Anion-Sorbent Composite Separators for High-Rate Lithium-Ion Batteries

Chen Zhang; Li Shen; Jianqiang Shen; Fang Liu; Gen Chen; Ran Tao; Shengxiang Ma; Yiting Peng; Yunfeng Lu

doi:10.1002/adma.201808338

Anion-Sorbent Composite Separators for High-Rate Lithium-Ion Batteries

Adv Mater. 2019 May;31(21):e1808338. doi: 10.1002/adma.201808338. Epub 2019 Apr 8.

Authors

Chen Zhang^{1

2}, Li Shen^{1

2}, Jianqiang Shen², Fang Liu², Gen Chen², Ran Tao², Shengxiang Ma², Yiting Peng¹, Yunfeng Lu²

Affiliations

¹ Shanghai Key Laboratory of Materials Protection and Advanced Materials in Electric Power, Shanghai University of Electric Power, Shanghai, 200090, P. R. China.
² Department of Chemical and Biomolecular Engineering, University of California, Los Angeles, Los Angeles, CA, 90095, USA.

PMID: 30957302
DOI: 10.1002/adma.201808338

Abstract

Novel composite separators containing metal-organic-framework (MOF) particles and poly(vinyl alcohol) are fabricated by the electrospinning process. The MOF particles containing opened metal sites can spontaneously adsorb anions while allowing effective transport of lithium ions in the electrolyte, leading to dramatically improved lithium-ion transference number t_Li ⁺ (up to 0.79) and lithium-ion conductivity.

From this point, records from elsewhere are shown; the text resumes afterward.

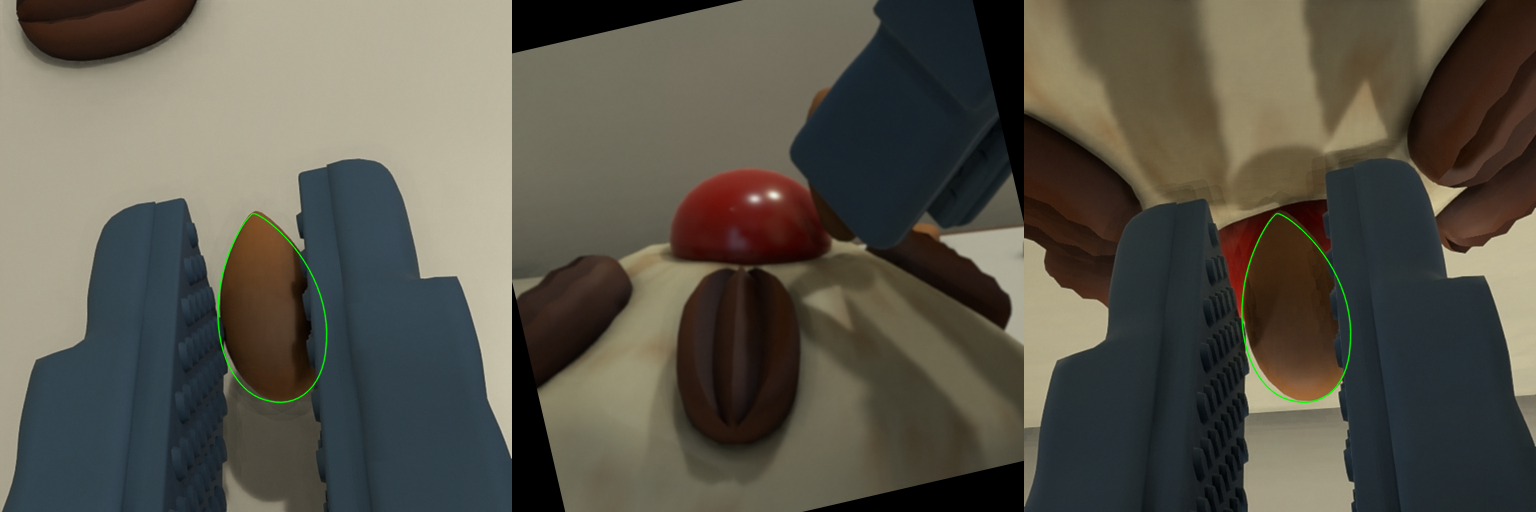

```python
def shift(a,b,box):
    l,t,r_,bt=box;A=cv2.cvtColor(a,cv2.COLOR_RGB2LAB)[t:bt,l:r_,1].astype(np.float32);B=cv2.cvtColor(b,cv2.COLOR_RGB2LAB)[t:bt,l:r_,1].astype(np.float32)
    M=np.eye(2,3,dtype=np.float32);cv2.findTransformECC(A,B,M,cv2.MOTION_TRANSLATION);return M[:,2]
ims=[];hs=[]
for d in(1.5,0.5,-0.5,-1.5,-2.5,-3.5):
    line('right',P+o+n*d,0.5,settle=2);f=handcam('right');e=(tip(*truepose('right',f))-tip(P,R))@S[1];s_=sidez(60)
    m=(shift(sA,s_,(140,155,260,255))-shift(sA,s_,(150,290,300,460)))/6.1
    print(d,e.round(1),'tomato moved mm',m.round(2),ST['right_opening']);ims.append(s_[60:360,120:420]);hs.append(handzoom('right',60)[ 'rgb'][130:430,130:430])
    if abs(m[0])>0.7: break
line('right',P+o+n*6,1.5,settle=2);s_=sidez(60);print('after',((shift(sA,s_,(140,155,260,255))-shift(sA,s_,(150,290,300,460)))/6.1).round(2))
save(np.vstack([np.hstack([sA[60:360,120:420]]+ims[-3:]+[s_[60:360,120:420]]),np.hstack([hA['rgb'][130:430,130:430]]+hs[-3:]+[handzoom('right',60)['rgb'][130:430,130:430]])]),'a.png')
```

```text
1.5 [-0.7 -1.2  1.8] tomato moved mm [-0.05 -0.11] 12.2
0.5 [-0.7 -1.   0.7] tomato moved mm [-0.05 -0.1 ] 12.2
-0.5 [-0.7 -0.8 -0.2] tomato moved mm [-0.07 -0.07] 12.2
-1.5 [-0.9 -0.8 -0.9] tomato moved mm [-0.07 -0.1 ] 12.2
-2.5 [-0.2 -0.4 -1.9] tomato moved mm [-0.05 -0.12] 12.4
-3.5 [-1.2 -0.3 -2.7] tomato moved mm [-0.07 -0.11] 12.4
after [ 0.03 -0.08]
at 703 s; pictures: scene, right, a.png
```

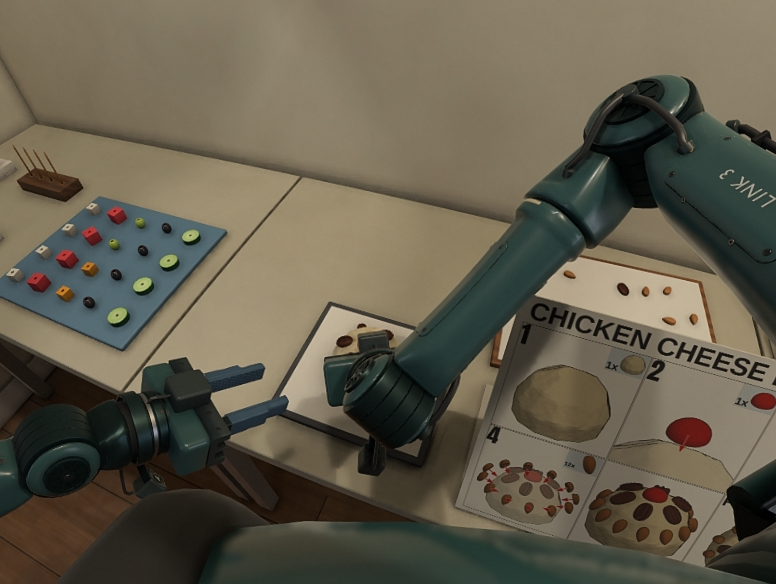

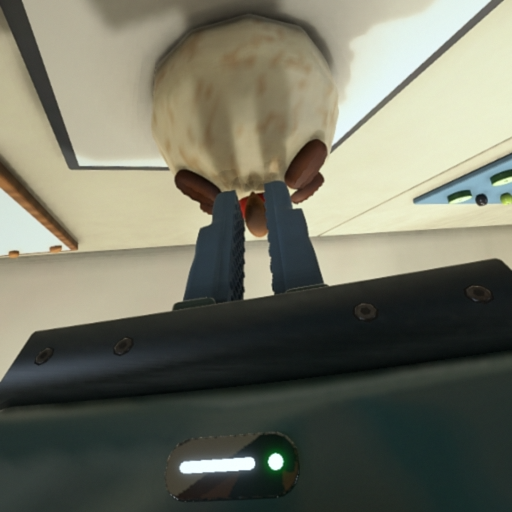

Meanwhile, the incorporation of the MOF particles alleviates the decomposition of the electrolyte, enhances the electrode reaction kinetics, and reduces the interface resistance between the electrolyte and the electrodes. Implementation of such composite separators in conventional lithium-ion batteries leads to significantly improved rate capability and cycling durability, offering a new prospective toward high-performance lithium-ion batteries.

Keywords: Li+ transference number; composite separators; electrospinning; high-rate batteries; metal-organic frameworks.